北開技研工業
防水工事を通じてスポーツ振興やアスリート支援に注力
雨や雪から建物を守るには防水工事が重要だ。その工法や材料は屋上やバルコニー、外壁、地下など用途や種類によって異なる。中でもアスファルト防水は、数ある防水工法の中で最も歴史が古く、信頼性が高いもので知られる。雪が多い北海道で最適とされるが、熱を用いて施工するため、仕上がりには職人の腕が関わってくる。
同工法で国内屈指の実力を有するのが「北開技研工業」だ。工法を熟知した職人が数多く在籍し、道内はもとより、日本各地で施工を担っている。
さらに同社は、アスファルト防水に独自の改良を加えた「HT工法」の特許も有する。耐火・断熱性能が高いのが特徴で、防水面の下地にコンクリートを施工しないため、従来工法よりも工期の短縮とコストの削減が可能。軽量で建物への負荷も小さいため、工場の屋上など面積が広い大規模建築物で普及が進む。
このHT工法を屋根に取り入れたのが、今年3月に北広島市に開業した新球場「エスコンフィールドHOKKAIDO」。天然芝でありながら開閉式屋根を有するスタジアムでいまや北海道のランドマークともいえる存在だ。

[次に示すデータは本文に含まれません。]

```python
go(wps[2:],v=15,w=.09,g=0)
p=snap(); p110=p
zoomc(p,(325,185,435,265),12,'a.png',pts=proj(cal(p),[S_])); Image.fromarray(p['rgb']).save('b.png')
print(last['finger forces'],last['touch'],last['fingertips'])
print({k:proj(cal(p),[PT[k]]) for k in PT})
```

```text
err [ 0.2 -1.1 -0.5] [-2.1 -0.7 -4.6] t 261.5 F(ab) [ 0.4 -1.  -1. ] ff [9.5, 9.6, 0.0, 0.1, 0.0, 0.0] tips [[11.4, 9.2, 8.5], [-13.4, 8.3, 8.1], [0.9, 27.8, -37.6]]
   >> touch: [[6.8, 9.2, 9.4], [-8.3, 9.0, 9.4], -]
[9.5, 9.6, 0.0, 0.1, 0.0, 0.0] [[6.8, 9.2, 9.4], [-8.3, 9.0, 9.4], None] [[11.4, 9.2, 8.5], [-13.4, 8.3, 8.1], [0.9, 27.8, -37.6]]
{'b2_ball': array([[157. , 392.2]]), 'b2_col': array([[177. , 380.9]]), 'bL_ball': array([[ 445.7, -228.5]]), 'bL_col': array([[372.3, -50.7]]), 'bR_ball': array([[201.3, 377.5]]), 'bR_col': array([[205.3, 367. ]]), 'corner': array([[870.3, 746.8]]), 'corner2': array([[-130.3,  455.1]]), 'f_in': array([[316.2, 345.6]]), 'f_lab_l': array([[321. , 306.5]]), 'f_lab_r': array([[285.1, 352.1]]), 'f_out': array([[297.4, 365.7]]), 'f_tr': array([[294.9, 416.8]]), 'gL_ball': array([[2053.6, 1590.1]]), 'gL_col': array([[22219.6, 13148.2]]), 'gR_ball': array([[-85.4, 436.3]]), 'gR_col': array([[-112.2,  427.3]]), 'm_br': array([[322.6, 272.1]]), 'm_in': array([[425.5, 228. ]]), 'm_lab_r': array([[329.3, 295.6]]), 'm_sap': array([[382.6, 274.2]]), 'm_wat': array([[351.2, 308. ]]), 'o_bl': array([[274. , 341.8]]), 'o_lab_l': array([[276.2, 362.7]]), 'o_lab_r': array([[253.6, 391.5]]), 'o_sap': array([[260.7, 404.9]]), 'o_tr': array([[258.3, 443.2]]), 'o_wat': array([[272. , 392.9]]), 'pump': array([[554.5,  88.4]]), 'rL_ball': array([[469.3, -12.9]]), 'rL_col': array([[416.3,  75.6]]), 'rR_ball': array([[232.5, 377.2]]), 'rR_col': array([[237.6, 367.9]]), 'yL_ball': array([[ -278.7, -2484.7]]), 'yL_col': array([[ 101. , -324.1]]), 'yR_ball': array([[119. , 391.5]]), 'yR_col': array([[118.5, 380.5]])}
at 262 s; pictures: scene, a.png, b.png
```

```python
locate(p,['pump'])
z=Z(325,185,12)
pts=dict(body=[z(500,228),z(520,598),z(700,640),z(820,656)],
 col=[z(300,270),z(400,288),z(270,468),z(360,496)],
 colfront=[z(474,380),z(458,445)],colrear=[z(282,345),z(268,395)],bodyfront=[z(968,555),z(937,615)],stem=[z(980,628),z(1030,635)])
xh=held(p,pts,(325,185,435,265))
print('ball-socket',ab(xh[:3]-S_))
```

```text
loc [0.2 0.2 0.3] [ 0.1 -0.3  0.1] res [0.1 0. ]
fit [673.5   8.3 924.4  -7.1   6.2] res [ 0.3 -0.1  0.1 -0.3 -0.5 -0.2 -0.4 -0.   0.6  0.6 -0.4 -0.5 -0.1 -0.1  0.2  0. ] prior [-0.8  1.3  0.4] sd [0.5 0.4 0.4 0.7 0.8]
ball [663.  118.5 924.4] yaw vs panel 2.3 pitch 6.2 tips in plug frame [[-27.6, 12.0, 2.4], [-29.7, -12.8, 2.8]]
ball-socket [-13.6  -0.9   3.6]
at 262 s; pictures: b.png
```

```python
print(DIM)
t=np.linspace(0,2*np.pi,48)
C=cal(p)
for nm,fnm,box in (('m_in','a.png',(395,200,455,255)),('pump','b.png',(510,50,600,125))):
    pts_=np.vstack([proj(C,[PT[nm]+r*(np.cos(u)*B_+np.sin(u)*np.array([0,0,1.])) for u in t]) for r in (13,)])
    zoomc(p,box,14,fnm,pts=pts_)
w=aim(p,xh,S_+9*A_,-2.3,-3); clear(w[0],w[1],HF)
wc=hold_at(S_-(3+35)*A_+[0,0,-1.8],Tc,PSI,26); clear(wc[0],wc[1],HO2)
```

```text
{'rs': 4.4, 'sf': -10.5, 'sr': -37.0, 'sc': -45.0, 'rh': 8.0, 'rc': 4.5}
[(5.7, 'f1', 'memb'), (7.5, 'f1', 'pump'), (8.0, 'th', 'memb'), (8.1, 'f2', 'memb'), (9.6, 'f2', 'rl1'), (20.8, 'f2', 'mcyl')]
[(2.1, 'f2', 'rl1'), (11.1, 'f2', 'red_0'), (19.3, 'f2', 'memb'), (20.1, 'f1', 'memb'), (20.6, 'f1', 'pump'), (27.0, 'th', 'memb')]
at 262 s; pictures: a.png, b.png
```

一般的にHT工法は平面で用いられることが多いが、同施設は積雪に耐えるため、切妻型の三角屋根が採用されている。重量や耐久性などに課題があったが、同社が設計段階から携わることで施工が可能になった。
また、アスファルト防水の特徴として表面がざらついており、落雪防止にも効果が認められたという。
中川健社長は「〝世界がまだ見ぬボールパーク〟を合言葉に足掛け5年のプロジェクトでした。歴史の1ページに社名を刻めたことはもちろん、他社の高い技術力を目の当たりにできたことも良い経験となった。地域づくりやスポーツの未来に携われたことを誇りに思う」と話す。
同社は、アスリート支援では社会人野球「札幌ホーネッツ」のスポンサーにもなっている。
「選手を雇用して働きながらプロを目指す社会人を応援するほか、引退後に弊社の職人となった人材もいます。それぞれの未来を支えていく」と中川社長。